Initially intriguing, the film becomes more problematic as it goes on, both morally and cinematically. By “flirty fishing” for men who have done little if anything wrong, and then punishing them, Julia has moved from abused to abuser, and the movie doesn’t succeed in bringing the audience over the line with her, and any sympathy for her is largely lost as a result, well before she ever gets round to confronting those actually responsible for the attack. Nor does the film appear to know what to do once it gets there, suddenly shifting focus so that Dr.

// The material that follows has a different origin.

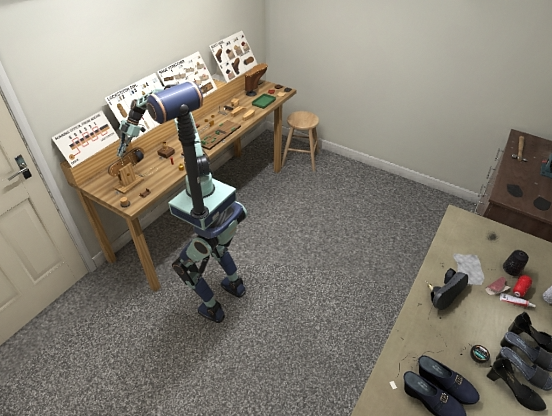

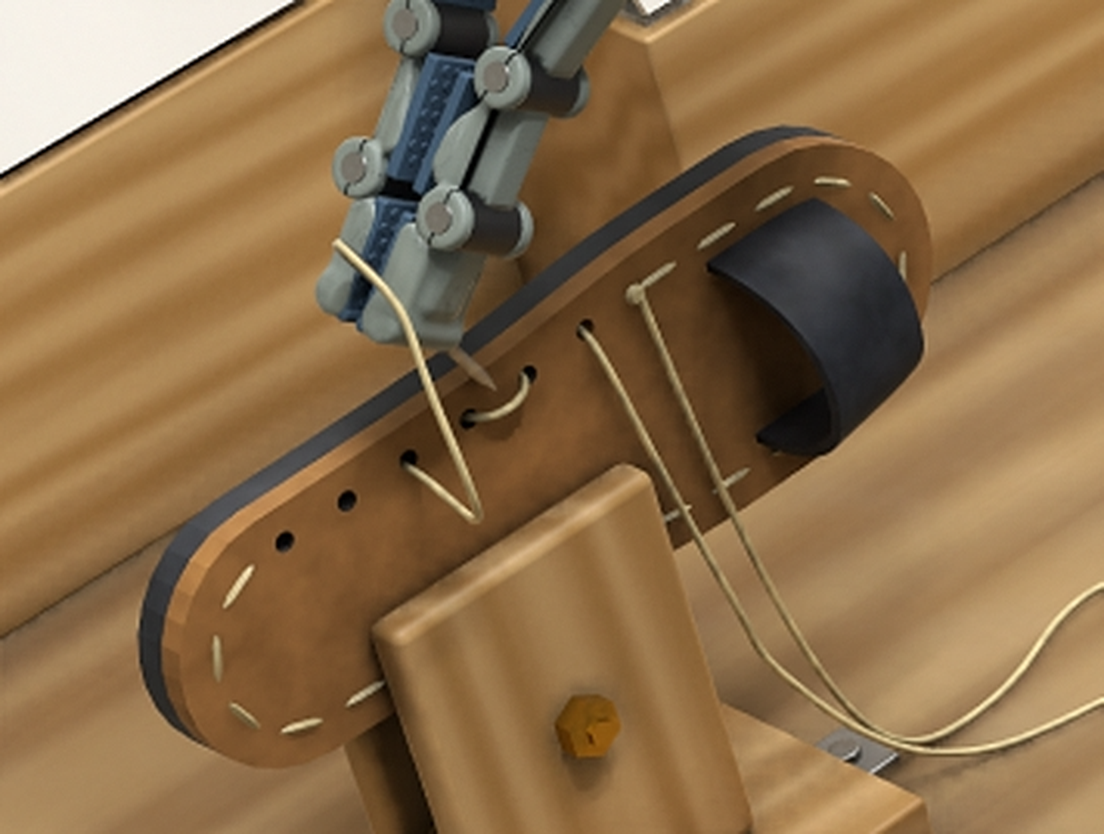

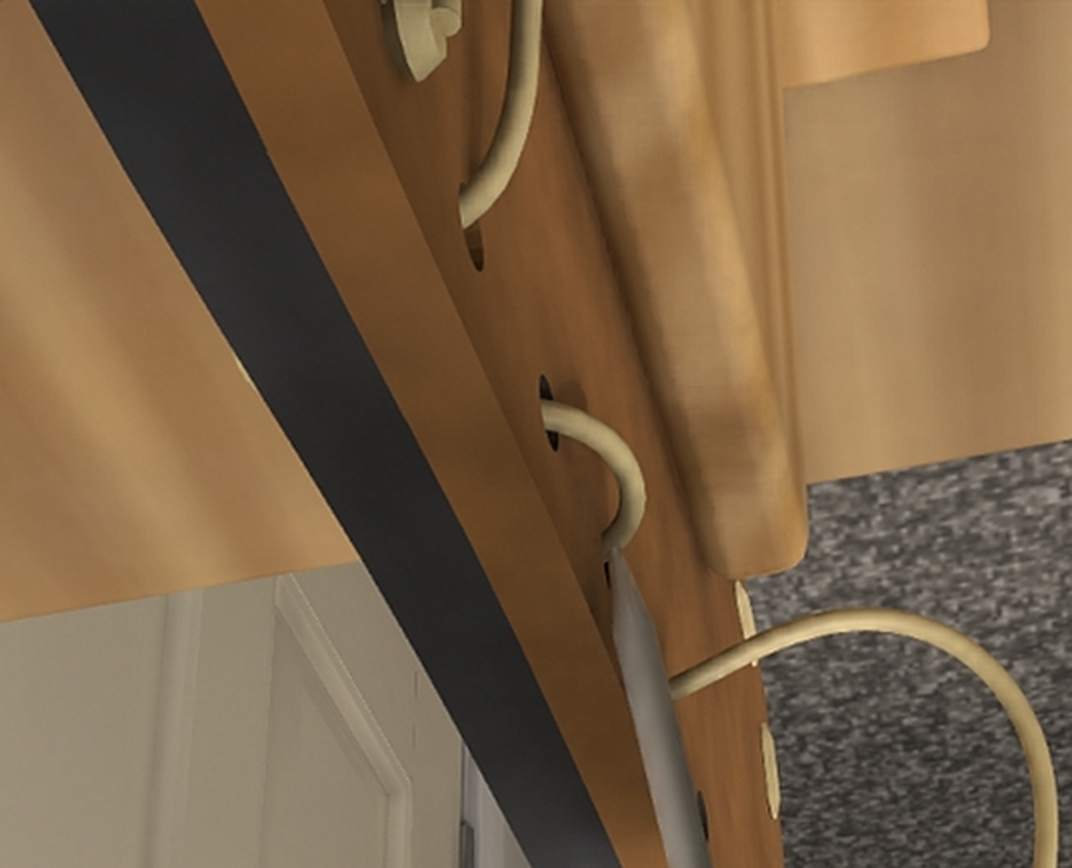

Sgundud becomes the Big Bad, though we know little about him or his background, beyond that he seems to enjoy manipulating the easily manipulated. On the plus side, the film looks luscious, depicting a New York saturated in neon and rain, like some kind of nightmarish car commercial. As the lead, Williams (previously seen on all fours in the first part of Human Centipede) is solid enough in terms of her transformation from self-harming wallflower into avenging succubus.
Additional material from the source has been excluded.